Depuis, j’ai eu le plaisir de me rendre compte que je n’étais pas le seul à me soucier de la protection de notre environnement au Maroc. J’ai rencontré de belles personnes engagées et motivées avec qui nous avons d’abord mené plusieurs actions de sensibilisation spontanées, puis nous avons créé l’Association Zéro Zbel.

Les fondateurs sont Soukaina Aziz El Idrissi, Kenza Benamour et moi-même. Nous souhaitions donner plus d’ampleur à nos actions : lever des fonds, mobiliser plus de gens et engager des projets plus grands pour avoir plus d’impact.

Depuis le début, mon engagement repose principalement sur le fait de montrer l’exemple, en appliquant à ma vie quotidienne toutes les bonnes pratiques que je prône. Au sein de l’association Zéro Zbel, notre engagement se base aussi sur la philosophie de l’Open-source : nous voulons que tout un chacun ait accès à un savoir et à des informations fiables et compréhensibles sur les enjeux environnementaux actuels. Nous voulons que chacun prenne conscience qu’il a un réel pouvoir de changement.

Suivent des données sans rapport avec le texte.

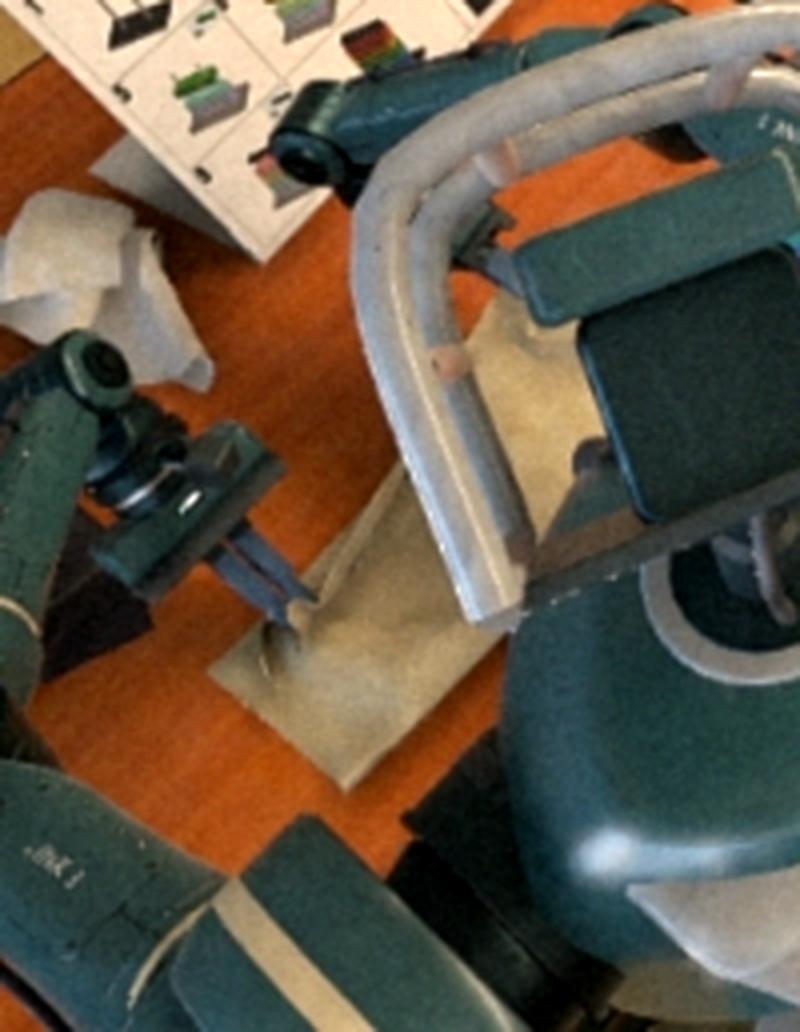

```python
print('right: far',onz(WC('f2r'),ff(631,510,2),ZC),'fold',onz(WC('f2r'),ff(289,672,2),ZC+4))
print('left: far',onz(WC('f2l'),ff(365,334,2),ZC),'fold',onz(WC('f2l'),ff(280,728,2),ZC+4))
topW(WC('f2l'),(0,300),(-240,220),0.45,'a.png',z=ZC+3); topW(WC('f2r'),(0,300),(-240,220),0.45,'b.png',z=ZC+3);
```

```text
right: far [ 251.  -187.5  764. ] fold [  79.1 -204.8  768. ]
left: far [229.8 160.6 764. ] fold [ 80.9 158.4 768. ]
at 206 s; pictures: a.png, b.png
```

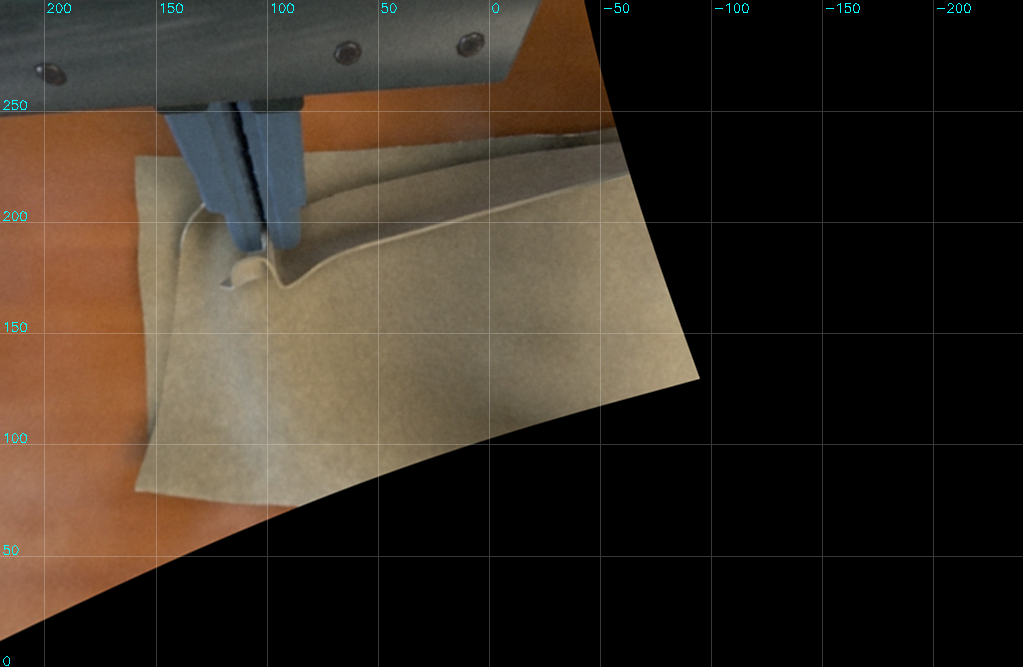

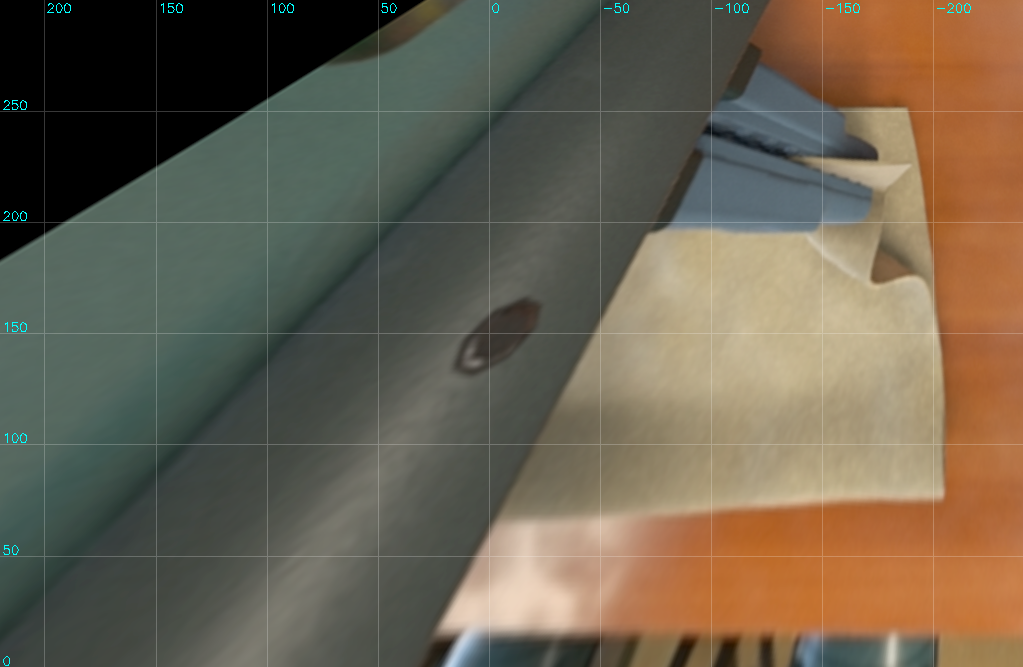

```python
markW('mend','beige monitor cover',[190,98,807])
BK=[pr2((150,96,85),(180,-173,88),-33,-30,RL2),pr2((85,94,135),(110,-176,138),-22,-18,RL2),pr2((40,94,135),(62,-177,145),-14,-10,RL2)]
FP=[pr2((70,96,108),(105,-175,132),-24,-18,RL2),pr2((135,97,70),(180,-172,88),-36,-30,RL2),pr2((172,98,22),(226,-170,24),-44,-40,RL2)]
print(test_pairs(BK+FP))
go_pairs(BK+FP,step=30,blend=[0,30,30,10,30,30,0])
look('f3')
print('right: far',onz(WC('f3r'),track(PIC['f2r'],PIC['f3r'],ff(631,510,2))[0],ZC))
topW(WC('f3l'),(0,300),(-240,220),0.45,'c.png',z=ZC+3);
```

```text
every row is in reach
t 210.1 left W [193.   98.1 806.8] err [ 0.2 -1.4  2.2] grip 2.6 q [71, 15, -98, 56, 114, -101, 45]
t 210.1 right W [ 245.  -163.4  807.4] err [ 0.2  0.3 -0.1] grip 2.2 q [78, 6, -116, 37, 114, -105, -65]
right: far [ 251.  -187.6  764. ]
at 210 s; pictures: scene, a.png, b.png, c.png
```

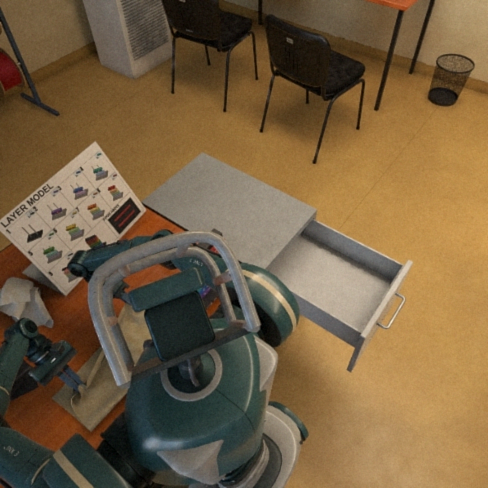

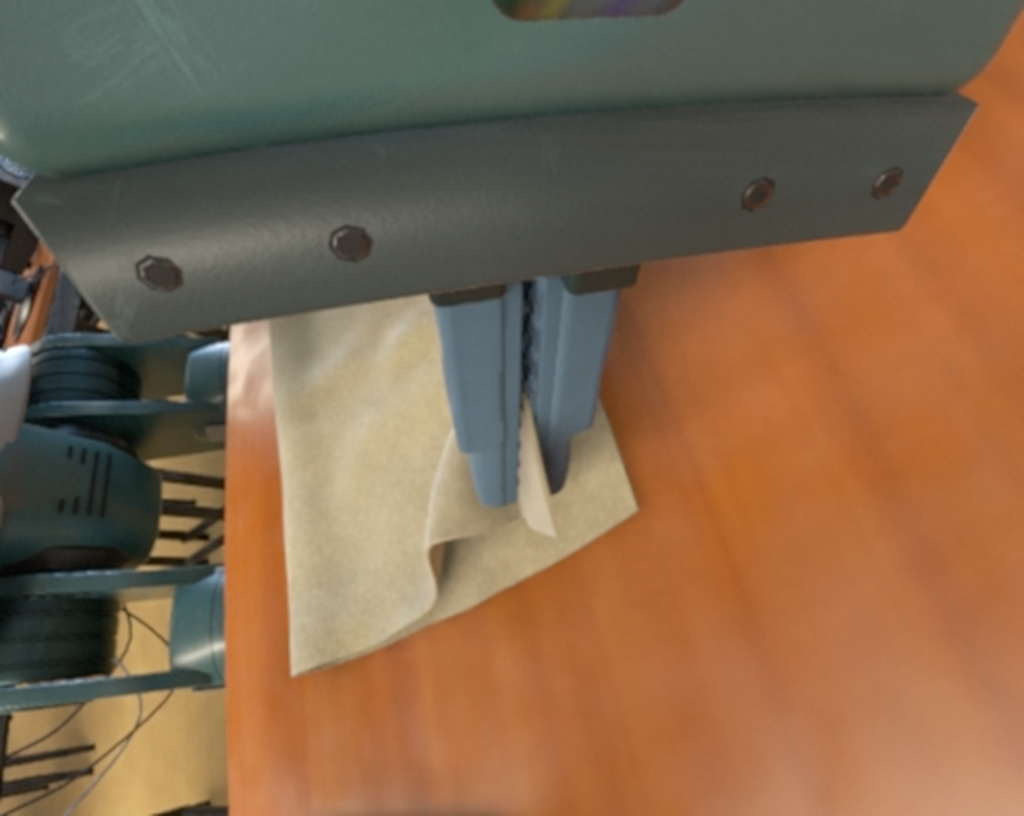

À quelles initiatives êtes-vous sensible au niveau national ou international ?

Au niveau national, l’association Bahri et Surfrider Foundation Maroc sont des associations dont je respecte énormément l’engagement. Elles travaillent beaucoup à l’éducation des plus jeunes, avec un grand sens de la pédagogie.

Nous avons aussi de nombreux jeunes entrepreneurs qui innovent et développent des produits qui ont une forte valeur ajoutée environnementale.

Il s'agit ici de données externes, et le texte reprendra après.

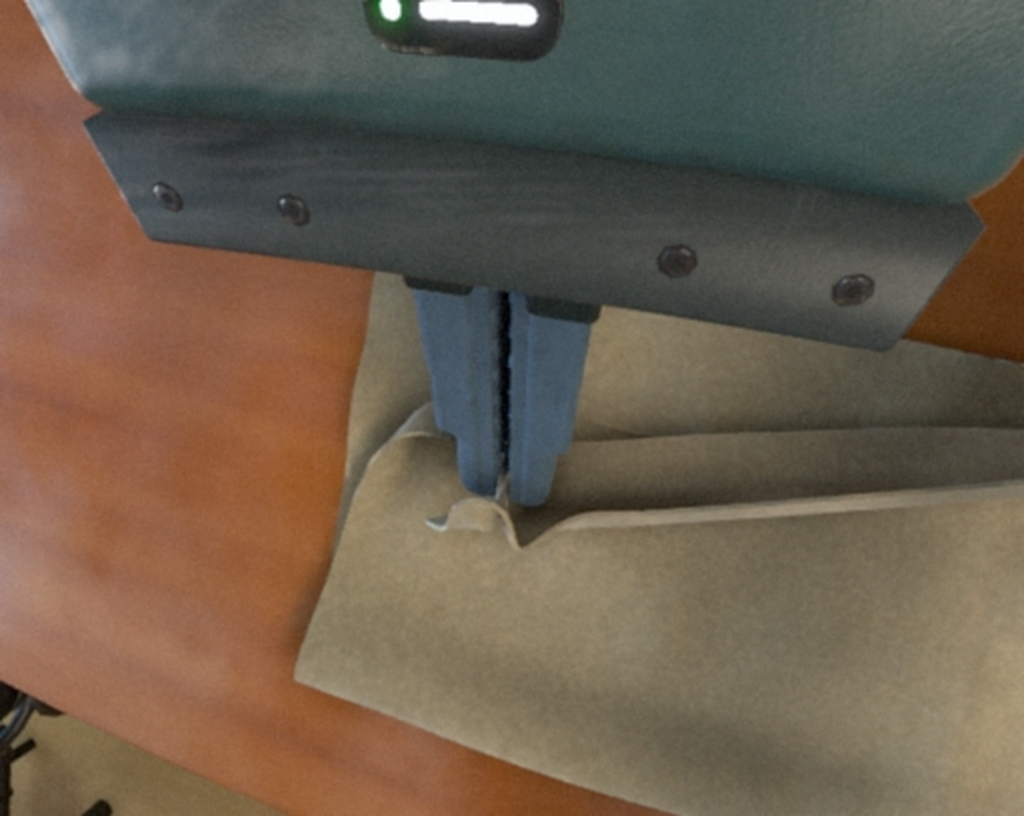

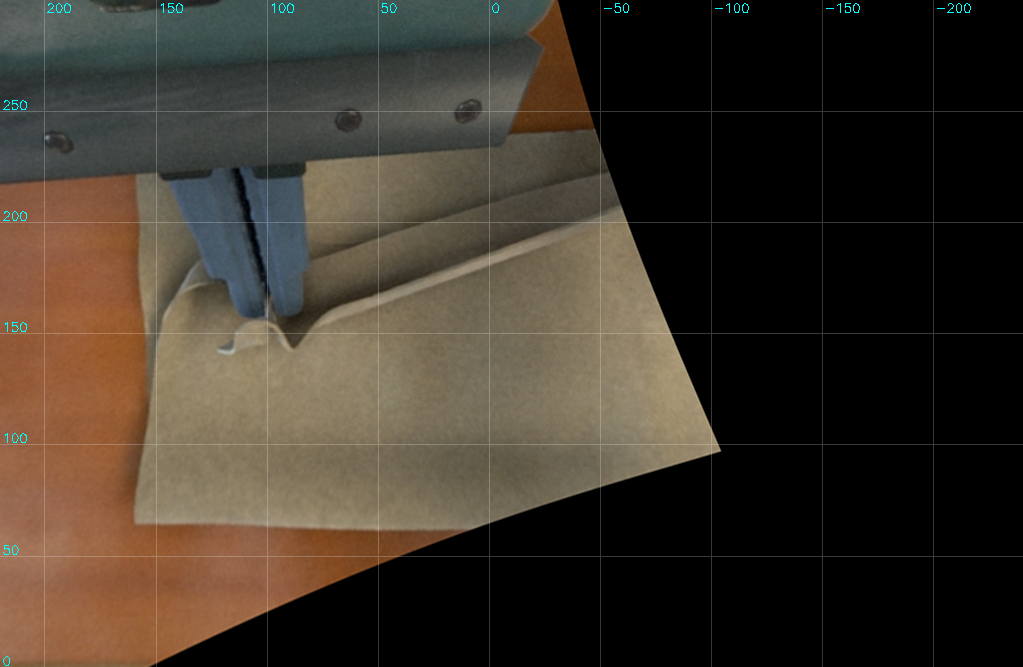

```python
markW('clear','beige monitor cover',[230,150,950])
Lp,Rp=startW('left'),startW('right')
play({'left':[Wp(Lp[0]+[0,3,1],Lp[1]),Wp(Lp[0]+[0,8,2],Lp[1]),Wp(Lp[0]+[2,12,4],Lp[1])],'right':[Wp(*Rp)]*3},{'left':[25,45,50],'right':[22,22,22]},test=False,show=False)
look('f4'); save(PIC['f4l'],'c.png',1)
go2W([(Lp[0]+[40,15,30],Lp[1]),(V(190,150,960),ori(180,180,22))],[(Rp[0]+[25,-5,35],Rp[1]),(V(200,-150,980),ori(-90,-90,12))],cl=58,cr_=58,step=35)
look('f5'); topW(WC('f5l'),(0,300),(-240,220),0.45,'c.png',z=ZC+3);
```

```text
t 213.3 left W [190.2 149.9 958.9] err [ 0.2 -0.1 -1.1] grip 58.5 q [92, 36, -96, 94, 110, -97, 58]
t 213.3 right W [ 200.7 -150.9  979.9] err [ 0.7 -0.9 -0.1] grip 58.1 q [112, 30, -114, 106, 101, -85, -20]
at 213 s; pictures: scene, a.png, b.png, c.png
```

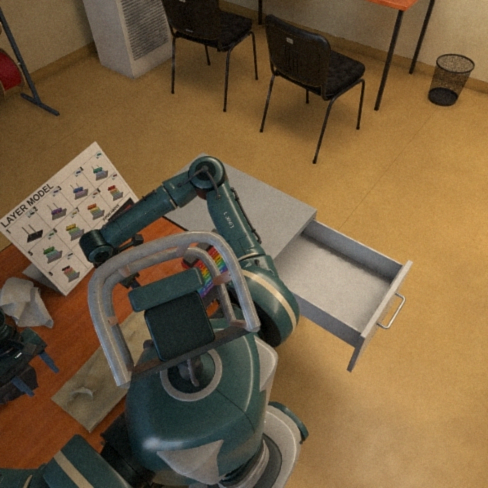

Qu’espérez-vous de la tenue d’un forum mondial comme la COP22 au Maroc ?

Pour moi il y a trois COP22 :

– La COP technique, dont l’enjeu est d’opérationnaliser les décisions prises lors de la COP21.
– La COP diplomatique, à travers laquelle le Maroc cherche à montrer qu’il est un pays stable et donc un partenaire économique et géostratégique fiable.
– Et celle qui me tien le plus à cœur, la COP citoyenne, qui sera un moment clé pour éveiller les consciences des Marocains concernant les enjeux environnementaux auxquels notre pays doit faire face.

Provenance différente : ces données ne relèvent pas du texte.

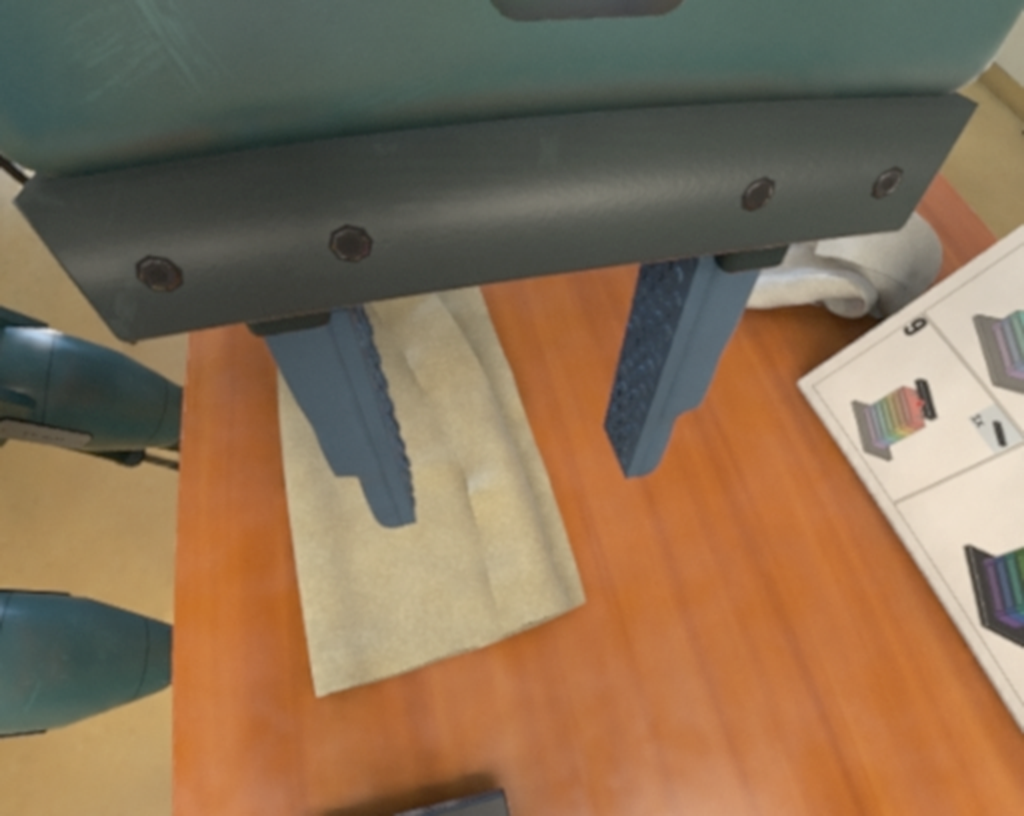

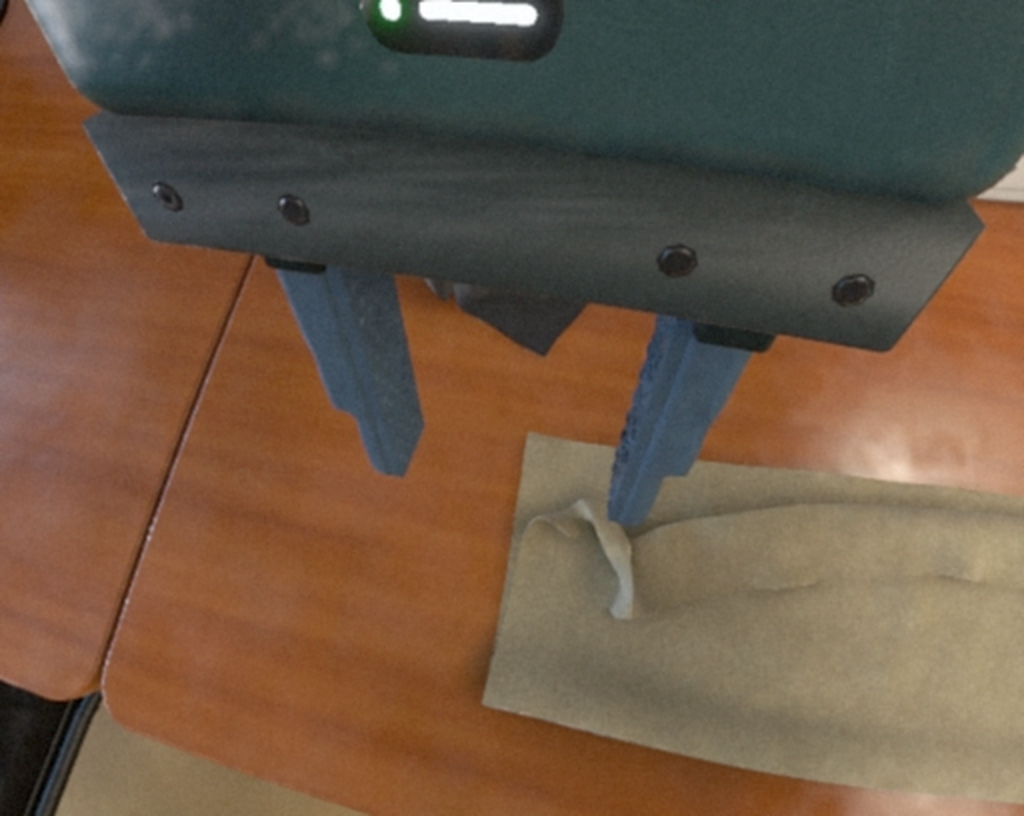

C’est pour cette « troisième COP22 » que l’association Zero Zbel développe un programme d’actions visant à partager avec le plus grand nombre notre expertise environnementale :

– D’abord à travers la production d’un kit de sensibilisation au changement climatique, composé de 3 vidéos en darija.
– Puis à travers une série d’ateliers de renforcement de capacité de jeunes membres d’autres associations, pour qu’ils soient en mesure de sensibiliser autour d’eux.
– Enfin, en parallèle de la COP22, Zéro Zbel organise un festival de l’écologie à Marrakech, au cœur de la Médina : « Climate Open Zone » sera dédié à donner la parole aux jeunes, pour sensibiliser d’autres jeunes.

Toutes ces actions sont soutenues par nos partenaires : la Fondation Heinrich Böll, la Fondation Ajial pour les Droits de l’Homme et l’Ambassade des Etats-Unis.

MAMOUN GHALLAB(2)

Où en est d’après vous l’opinion publique marocaine en termes d’adhésion et de prise de conscience des enjeux du développement durable ? Quelles seraient vos recommandations pour accentuer ce phénomène ?

Il y a beaucoup à faire, mais je suis encore optimiste. Les Marocains ont l’avantage d’avoir encore dans notre mémoire collective certains gestes traditionnels qui sont cohérents avec les nouvelles exigences de protection de l’environnement. Il suffit de réveiller et revaloriser cette partie de notre culture et nous pourrons gagner plusieurs années dans le processus d’éducation environnementale.

Je pense aussi que les entreprises marocaines et les législateurs ont un fort rôle à jouer pour inciter à la mise à disposition des citoyens de produits plus respectueux de l’environnement. L’éducation est aussi un élément clé ! Vivement un vrai programme d’éducation citoyenne dans les écoles.